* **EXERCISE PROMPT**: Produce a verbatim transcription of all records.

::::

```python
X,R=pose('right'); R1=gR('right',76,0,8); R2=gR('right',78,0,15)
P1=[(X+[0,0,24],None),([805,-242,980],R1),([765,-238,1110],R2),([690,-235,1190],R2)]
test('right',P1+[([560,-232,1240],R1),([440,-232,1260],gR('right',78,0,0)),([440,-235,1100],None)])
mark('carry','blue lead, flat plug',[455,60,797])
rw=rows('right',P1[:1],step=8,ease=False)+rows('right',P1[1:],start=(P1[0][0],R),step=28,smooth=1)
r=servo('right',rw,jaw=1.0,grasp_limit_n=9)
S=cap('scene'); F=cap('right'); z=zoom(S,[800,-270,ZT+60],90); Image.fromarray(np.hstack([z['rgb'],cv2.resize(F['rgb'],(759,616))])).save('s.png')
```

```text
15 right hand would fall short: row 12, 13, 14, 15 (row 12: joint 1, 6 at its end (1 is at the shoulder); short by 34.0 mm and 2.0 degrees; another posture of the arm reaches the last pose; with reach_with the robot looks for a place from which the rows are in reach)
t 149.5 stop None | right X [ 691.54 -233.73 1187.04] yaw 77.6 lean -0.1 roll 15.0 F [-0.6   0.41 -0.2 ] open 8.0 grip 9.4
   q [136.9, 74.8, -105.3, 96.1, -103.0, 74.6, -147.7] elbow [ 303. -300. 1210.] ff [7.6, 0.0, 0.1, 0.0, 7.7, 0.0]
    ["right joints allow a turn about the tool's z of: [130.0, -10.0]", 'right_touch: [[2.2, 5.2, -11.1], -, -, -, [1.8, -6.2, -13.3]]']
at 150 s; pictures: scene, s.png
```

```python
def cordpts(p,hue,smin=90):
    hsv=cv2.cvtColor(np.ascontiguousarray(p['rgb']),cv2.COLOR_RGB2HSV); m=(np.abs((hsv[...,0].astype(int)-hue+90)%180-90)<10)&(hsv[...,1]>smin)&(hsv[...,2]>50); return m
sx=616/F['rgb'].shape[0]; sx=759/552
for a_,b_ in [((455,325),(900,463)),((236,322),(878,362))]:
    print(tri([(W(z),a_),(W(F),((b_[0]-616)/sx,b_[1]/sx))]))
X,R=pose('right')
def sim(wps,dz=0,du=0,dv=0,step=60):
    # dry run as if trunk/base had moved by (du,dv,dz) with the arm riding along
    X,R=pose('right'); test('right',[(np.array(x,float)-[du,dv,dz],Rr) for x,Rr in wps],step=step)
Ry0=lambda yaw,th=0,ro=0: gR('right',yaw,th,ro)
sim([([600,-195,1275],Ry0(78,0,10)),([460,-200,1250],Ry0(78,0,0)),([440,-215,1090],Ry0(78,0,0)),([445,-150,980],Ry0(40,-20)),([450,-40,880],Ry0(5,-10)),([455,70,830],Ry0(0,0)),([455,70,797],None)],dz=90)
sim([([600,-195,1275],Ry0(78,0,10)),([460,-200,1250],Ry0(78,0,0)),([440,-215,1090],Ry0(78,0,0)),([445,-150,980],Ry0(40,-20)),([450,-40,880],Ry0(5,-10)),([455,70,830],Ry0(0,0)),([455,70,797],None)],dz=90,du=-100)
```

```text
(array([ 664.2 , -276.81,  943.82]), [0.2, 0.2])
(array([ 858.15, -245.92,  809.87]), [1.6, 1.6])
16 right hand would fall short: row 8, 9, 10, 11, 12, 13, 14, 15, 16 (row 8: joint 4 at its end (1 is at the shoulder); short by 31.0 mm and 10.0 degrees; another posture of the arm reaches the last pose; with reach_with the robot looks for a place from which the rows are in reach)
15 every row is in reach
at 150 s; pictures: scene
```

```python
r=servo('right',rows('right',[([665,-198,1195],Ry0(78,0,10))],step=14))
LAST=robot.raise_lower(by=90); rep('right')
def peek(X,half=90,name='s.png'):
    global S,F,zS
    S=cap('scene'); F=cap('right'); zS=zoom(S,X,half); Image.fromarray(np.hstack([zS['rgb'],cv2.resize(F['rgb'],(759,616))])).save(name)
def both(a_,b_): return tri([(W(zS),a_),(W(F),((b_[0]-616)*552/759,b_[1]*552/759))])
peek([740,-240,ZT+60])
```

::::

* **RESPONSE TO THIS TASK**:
```python
X,R=pose('right'); R1=gR('right',76,0,8); R2=gR('right',78,0,15)
P1=[(X+[0,0,24],None),([805,-242,980],R1),([765,-238,1110],R2),([690,-235,1190],R2)]
test('right',P1+[([560,-232,1240],R1),([440,-232,1260],gR('right',78,0,0)),([440,-235,1100],None)])
mark('carry','blue lead, flat plug',[455,60,797])
rw=rows('right',P1[:1],step=8,ease=False)+rows('right',P1[1:],start=(P1[0][0],R),step=28,smooth=1)
r=servo('right',rw,jaw=1.0,grasp_limit_n=9)
S=cap('scene'); F=cap('right'); z=zoom(S,[800,-270,ZT+60],90); Image.fromarray(np.hstack([z['rgb'],cv2.resize(F['rgb'],(759,616))])).save('s.png')
```

```text
15 right hand would fall short: row 12, 13, 14, 15 (row 12: joint 1, 6 at its end (1 is at the shoulder); short by 34.0 mm and 2.0 degrees; another posture of the arm reaches the last pose; with reach_with the robot looks for a place from which the rows are in reach)
t 149.5 stop None | right X [ 691.54 -233.73 1187.04] yaw 77.6 lean -0.1 roll 15.0 F [-0.6   0.41 -0.2 ] open 8.0 grip 9.4
   q [136.9, 74.8, -105.3, 96.1, -103.0, 74.6, -147.7] elbow [ 303. -300. 1210.] ff [7.6, 0.0, 0.1, 0.0, 7.7, 0.0]
    ["right joints allow a turn about the tool's z of: [130.0, -10.0]", 'right_touch: [[2.2, 5.2, -11.1], -, -, -, [1.8, -6.2, -13.3]]']
at 150 s; pictures: scene, s.png
```

```python
def cordpts(p,hue,smin=90):
    hsv=cv2.cvtColor(np.ascontiguousarray(p['rgb']),cv2.COLOR_RGB2HSV); m=(np.abs((hsv[...,0].astype(int)-hue+90)%180-90)<10)&(hsv[...,1]>smin)&(hsv[...,2]>50); return m
sx=616/F['rgb'].shape[0]; sx=759/552
for a_,b_ in [((455,325),(900,463)),((236,322),(878,362))]:
    print(tri([(W(z),a_),(W(F),((b_[0]-616)/sx,b_[1]/sx))]))
X,R=pose('right')
def sim(wps,dz=0,du=0,dv=0,step=60):
    # dry run as if trunk/base had moved by (du,dv,dz) with the arm riding along
    X,R=pose('right'); test('right',[(np.array(x,float)-[du,dv,dz],Rr) for x,Rr in wps],step=step)
Ry0=lambda yaw,th=0,ro=0: gR('right',yaw,th,ro)
sim([([600,-195,1275],Ry0(78,0,10)),([460,-200,1250],Ry0(78,0,0)),([440,-215,1090],Ry0(78,0,0)),([445,-150,980],Ry0(40,-20)),([450,-40,880],Ry0(5,-10)),([455,70,830],Ry0(0,0)),([455,70,797],None)],dz=90)
sim([([600,-195,1275],Ry0(78,0,10)),([460,-200,1250],Ry0(78,0,0)),([440,-215,1090],Ry0(78,0,0)),([445,-150,980],Ry0(40,-20)),([450,-40,880],Ry0(5,-10)),([455,70,830],Ry0(0,0)),([455,70,797],None)],dz=90,du=-100)
```

```text
(array([ 664.2 , -276.81,  943.82]), [0.2, 0.2])
(array([ 858.15, -245.92,  809.87]), [1.6, 1.6])
16 right hand would fall short: row 8, 9, 10, 11, 12, 13, 14, 15, 16 (row 8: joint 4 at its end (1 is at the shoulder); short by 31.0 mm and 10.0 degrees; another posture of the arm reaches the last pose; with reach_with the robot looks for a place from which the rows are in reach)
15 every row is in reach
at 150 s; pictures: scene
```

```python
r=servo('right',rows('right',[([665,-198,1195],Ry0(78,0,10))],step=14))
LAST=robot.raise_lower(by=90); rep('right')
def peek(X,half=90,name='s.png'):
    global S,F,zS
    S=cap('scene'); F=cap('right'); zS=zoom(S,X,half); Image.fromarray(np.hstack([zS['rgb'],cv2.resize(F['rgb'],(759,616))])).save(name)
def both(a_,b_): return tri([(W(zS),a_),(W(F),((b_[0]-616)*552/759,b_[1]*552/759))])
peek([740,-240,ZT+60])
```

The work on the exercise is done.